As later formulated in the Nuremberg code, a careful cost-benefit calculation and a detailed research plan with animal experimentation beforehand were already required to minimise risk to human subjects. Some regulations were even stricter and more detailed than those contained in the Nuremberg code and the much later Declaration of Helsinki. Human experimentation on dying patients was absolutely prohibited. Publication of the results of new therapy must respect the patient's dignity and the mandate of humanity. In academic teaching every opportunity should be taken to emphasise the special responsibilities of a physician undertaking clinical trials. Even further, any exploitation of social or economic need in testing new therapies was rejected.

Discussion

This paper shows that explicit directives concerned with the welfare of people subjected to medical experimentation in Germany were in place long before the Nuremberg code was devised in 1947.9 10 11 12 Critical press reports and debate in parliament forced the Prussian government to issue the first directive concerned with medical experimentation in humans in 1900. This directive was based on medical and legal scientific reports. A clear distinction was made between therapeutic and non-therapeutic research, but regulations were issued only for non-therapeutic research. The regulations were based on the principle of autonomy and represented an early model of informed consent. A “proper explanation of the possible negative consequences” of the intervention and “unambiguous consent” became the mandatory standard. In addition, legal reports carefully discussed aspects of coercion, persuasion, and imbalance of authority between patient and doctor just as in contemporary work.13 Minors and incompetent subjects were generally excluded from non-therapeutic research, as they could not give valid informed consent.

We conclude that at the turn of the century informed consent was already a legal doctrine in medical experimentation in Germany, being based on “unambiguous consent” of the subject after “proper” information had been given by the doctor, including negative consequences and side effects. Interestingly, the regulations were not initiated by doctors or research institutions but were issued by government authorities. However, it remains an open question how informed consent was applied by doctors in research and clinical practice and how it shaped the individual doctor-patient relationship.14 15 16

The guidelines issued by the Reich government in 1931 regulated therapeutic and non-therapeutic research in human subjects. Whereas without exception non-therapeutic research could be performed only with the subject's informed consent, therapeutic research could be performed without explicit consent but only in a medical emergency and if it was deemed to be in the patient's best interest.

The second part of the Prussian directive of 1900 defined a structure of responsibility in medical institutions. Because of the hierarchical structure in German hospitals only the medical director and physicians authorised by the medical director were allowed to conduct research on human subjects. However, in no case of injury to a patient by experimentation was the issue of responsibility controversial, as all medical directors and professors declared their personal responsibility. This hierarchical model of responsibility, also found in the Reich government's guidelines of 1931, differs from the modern concept of responsibility in clinical research. Under current concepts the individual researcher is personally responsible for his or her actions and ethical issues are assessed by peers on institutional review boards.

For the first time in history informed consent, the research process, and explicit clarification of personal responsibility for the experiment were required to be included in the medical record. In addition, issues of written research plans with a risk-benefit assessment, the need for previous animal experimentation, and medical self experimentation were raised. Though a system of public health insurance existed in Germany in 1931 and provided good health care for all citizens, issues of social justice and the protection of poor people in medical research were regulated. We question whether the healthcare system in the United States would meet these regulations, many patients without health insurance having no access to regular medical treatment. In order to obtain medical help these patient must rely on free experimental treatment in research institutions without having a choice whether to give free and autonomous informed consent.

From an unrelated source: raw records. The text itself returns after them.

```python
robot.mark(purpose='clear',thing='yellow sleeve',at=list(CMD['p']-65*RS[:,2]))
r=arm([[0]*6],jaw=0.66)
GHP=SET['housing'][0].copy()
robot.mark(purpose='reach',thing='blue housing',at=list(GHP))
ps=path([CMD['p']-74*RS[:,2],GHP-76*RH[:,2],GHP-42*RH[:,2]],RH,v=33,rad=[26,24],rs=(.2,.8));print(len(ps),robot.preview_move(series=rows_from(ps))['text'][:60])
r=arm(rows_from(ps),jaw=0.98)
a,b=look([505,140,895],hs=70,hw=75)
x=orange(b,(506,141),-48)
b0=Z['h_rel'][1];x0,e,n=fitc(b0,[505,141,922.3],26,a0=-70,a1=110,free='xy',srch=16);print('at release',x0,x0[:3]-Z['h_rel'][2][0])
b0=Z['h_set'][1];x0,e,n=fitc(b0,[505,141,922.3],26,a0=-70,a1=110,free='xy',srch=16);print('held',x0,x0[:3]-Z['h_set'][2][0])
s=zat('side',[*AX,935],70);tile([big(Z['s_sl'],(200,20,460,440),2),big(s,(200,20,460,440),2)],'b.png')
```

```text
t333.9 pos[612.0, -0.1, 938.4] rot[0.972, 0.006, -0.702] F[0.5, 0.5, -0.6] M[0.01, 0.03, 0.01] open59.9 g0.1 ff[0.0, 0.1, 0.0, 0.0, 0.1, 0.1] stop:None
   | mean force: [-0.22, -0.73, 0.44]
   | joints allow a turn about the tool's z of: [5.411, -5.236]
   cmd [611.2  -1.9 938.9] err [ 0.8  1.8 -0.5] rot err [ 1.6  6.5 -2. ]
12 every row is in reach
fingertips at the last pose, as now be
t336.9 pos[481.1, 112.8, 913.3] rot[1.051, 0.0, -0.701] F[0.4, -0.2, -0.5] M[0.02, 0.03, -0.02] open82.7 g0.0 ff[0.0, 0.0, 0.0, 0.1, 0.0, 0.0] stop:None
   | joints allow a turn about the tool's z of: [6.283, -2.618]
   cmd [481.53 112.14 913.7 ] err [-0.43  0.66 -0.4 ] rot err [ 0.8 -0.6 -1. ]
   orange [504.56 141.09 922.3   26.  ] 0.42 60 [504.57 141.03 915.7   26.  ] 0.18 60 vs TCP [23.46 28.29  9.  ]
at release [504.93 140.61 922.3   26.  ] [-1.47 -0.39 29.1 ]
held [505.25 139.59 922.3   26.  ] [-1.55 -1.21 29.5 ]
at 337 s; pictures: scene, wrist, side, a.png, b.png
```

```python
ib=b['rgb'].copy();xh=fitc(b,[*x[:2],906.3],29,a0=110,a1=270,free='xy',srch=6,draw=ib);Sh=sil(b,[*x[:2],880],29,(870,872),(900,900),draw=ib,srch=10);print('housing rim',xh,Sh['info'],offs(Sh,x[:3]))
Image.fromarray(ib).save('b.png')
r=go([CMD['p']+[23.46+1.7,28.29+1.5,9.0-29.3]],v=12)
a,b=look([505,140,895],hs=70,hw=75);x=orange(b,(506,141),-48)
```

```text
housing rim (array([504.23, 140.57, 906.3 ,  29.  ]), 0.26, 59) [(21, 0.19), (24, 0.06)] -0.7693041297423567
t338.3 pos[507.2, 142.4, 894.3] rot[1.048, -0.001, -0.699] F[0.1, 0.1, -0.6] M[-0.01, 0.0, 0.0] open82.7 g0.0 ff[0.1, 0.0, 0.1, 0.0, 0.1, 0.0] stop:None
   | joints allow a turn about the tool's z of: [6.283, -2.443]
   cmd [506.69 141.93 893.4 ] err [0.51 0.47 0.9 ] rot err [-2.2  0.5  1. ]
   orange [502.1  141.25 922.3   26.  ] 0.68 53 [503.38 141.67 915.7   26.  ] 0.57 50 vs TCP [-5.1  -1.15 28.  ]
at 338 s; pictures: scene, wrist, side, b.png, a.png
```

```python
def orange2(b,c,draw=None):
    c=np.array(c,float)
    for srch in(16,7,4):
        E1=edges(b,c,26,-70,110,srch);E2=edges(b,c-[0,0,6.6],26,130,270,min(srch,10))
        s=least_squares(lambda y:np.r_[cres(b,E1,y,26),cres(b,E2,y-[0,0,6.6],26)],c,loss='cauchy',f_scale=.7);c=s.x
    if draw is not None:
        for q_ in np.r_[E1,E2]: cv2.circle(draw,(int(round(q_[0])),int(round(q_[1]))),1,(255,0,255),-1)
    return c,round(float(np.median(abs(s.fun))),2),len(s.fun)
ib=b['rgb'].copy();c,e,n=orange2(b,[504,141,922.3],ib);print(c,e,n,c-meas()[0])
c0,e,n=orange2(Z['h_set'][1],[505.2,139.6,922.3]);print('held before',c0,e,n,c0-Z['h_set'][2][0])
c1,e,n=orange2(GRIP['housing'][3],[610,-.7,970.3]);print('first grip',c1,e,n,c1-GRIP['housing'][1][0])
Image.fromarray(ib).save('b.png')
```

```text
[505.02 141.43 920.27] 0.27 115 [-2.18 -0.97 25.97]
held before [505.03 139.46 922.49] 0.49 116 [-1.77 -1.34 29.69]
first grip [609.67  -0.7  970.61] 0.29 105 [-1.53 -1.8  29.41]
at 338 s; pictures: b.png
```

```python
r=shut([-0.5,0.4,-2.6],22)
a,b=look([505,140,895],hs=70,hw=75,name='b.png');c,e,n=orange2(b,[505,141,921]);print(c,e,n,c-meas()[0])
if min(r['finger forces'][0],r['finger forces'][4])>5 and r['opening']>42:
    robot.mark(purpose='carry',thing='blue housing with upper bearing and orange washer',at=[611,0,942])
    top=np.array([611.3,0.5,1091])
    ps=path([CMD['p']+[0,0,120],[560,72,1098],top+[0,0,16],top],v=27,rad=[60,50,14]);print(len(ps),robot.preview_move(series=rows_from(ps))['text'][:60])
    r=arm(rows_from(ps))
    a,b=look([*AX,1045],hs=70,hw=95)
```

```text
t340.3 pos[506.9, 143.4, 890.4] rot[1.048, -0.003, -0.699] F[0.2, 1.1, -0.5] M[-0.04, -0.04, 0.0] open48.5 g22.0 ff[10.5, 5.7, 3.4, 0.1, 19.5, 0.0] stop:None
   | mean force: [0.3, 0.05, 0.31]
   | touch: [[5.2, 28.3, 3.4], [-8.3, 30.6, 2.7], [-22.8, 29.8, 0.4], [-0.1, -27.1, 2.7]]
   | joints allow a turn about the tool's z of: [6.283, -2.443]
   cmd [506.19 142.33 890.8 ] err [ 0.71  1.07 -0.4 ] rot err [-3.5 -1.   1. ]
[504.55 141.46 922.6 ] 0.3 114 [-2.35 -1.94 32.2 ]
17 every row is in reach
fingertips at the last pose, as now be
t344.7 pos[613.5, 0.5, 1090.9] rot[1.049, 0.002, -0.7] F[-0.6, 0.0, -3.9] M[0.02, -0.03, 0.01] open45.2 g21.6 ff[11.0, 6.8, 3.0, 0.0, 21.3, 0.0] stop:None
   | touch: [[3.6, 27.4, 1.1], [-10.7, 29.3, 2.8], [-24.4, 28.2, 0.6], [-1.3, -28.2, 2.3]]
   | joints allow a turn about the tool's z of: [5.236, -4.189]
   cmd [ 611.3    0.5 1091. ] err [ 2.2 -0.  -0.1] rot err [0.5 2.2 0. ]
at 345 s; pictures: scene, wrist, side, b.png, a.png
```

Though present conceptions of informed consent differ from those in the Prussian directive of 1900 and the Reich government's guidelines of 1931, some basic elements can be identified in postwar regulations17 18 together with many ethical issues of human experimentation.19 20 21 22 23 Our primary objective was to show that the basic concept of informed consent was developed long before the second world war and before Nazi crimes in Germany, not on the initiative of the medical profession or research community but as a legal doctrine by government authorities. The guidelines of 1931 were not annulled in Nazi Germany, when unethical experiments were performed by German doctors in concentration camps. Though no other nation seems to have had such ethically and legally advanced regulations at the time, these did not prevent crimes against humanity by part of the German medical profession.9 10 11 12

Key messages

  • New research has uncovered ethical issues of informed consent in human experimentation as early as the nineteenth century

  • Regulations were not initiated by the medical profession but were issued after critical public dis- cussion and political debate

  • Basic elements of the modern legal concept of informed consent can be found in these early regu- lations

  • These early regulations were not binding in the legal sense and little is known about their actual impact on clinical research

We thank Mrs M A Shiffman for help with the English translation and Dr Thomas Lennert (department of paediatrics, Free University of Berlin) for the photograph of the medical experiment at the Kaiserin Auguste Victoria Haus.

Footnotes

  • Funding Deutsche Forschungsgemeinschaft (German Research Council; grant Vo 625/1-3).

  • Conflict of interest None.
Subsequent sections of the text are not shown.